Home News Fini parla di riforme e respinge le critiche dell’Osservatore Romano

Incontro con i giovani del PD

Fini parla di riforme e respinge le critiche dell’Osservatore Romano

2
1

Fini torna a fare i conti con il passato, nonostante si impegni a guardare verso il futuro. Si potrebbe dire che questo è il bilancio del faccia a faccia tenuto ieri nella Sala del Cenacolo a Vicolo Valdina con un gruppo di giovani vicini al Pd. Una scelta che per alcuni potrebbe essere stata molto saggia, per altri stupida e per altri ancora, il momento giusto per scagliare una provocazione contro il presidente della Camera.

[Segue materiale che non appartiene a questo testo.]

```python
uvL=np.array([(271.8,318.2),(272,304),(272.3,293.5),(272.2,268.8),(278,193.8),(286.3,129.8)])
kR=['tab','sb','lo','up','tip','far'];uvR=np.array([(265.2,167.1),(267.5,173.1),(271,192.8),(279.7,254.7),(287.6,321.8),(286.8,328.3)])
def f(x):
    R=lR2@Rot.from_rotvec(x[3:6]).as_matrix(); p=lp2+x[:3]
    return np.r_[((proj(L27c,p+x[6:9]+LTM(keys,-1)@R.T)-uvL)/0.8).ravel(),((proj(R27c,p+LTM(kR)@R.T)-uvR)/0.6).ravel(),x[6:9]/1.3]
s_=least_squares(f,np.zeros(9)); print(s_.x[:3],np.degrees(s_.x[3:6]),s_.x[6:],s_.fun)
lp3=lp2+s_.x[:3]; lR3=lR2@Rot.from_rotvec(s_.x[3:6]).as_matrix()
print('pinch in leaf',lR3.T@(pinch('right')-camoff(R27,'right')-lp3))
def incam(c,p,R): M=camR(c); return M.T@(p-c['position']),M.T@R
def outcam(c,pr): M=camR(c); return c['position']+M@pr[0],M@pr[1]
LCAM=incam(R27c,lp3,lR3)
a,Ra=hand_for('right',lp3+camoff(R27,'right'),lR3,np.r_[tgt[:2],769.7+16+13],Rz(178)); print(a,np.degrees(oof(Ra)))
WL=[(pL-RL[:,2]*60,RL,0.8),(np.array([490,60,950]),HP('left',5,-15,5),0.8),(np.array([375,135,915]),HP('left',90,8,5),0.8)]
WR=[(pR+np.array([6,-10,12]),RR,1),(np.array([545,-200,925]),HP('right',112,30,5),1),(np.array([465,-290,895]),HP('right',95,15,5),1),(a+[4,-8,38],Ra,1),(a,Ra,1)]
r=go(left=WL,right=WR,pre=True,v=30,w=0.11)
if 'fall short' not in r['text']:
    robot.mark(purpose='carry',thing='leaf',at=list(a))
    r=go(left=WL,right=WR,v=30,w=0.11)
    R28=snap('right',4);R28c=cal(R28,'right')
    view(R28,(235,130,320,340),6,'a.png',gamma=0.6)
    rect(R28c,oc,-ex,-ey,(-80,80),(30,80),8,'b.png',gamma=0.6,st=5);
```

L’occasione è stata l’inaugurazione dei cicli di discussione “Formazione in corso” organizzato dal parlamentare del Pd Roberto Giacchetti e dall’associazione Carpedem con lo scopo di approfondire il tema dei giovani in politica e nelle istituzioni. Non importa che Fini abbia espressamente voluto partecipare alla manifestazione, sapendo che sicuramente si sarebbe trovato nella gabbia dei leoni. Quando ha affermato che “tanto il Pd quanto il Pdl dovrebbero rivedere il proprio rapporto con i giovani” e “non utilizzarli solamente come bigliettino da visita per dimostrare quanti giovani  sostengono il proprio leader”, c’era chi tra i ragazzi non era proprio in disaccordo.

A microfoni e telecamere accese, fa una premessa: si scusa per non poter parlare con tutta la franchezza che vorrebbe perché non può mancare al suo “ruolo istituzionale” e si sa, in Italia la polemica è dietro l’angolo. Questo però non gli impedisce di rispondere alle domande tutt’altro che istituzionali. Parla della convenienza del sistema bipolare, della necessità dell’alternanza dei poteri, della fine dell’epoca dei partitini. Spiega che sono imprescindibili tanto principi meritocratici quanto regole morali contro la corruzione nei partiti per non ripetere gli errori del passato. Affronta anche il tema dell’opportunità di fare riforme istituzionali per rafforzare l’esecutivo e il legislativo, ma anche della riforma della giustizia. “Il vero problema è capire se c'è la volontà di un confronto senza pregiudizi, la volontà di ascoltare quanti più soggetti possibili”.

Si rivolge direttamente alle nuove leve della sinistra quando chiede di non allontanarsi dalla politica perché il loro compito nella società è “tenere vivi i valori e dare qualità democratica ai diritti di cittadinanza”. E consiglia di non dare per scontato la loro presenza nelle istituzioni perché niente è dovuto: “Non esiste una quota di rappresentanza, dovete farvi valere da soli”.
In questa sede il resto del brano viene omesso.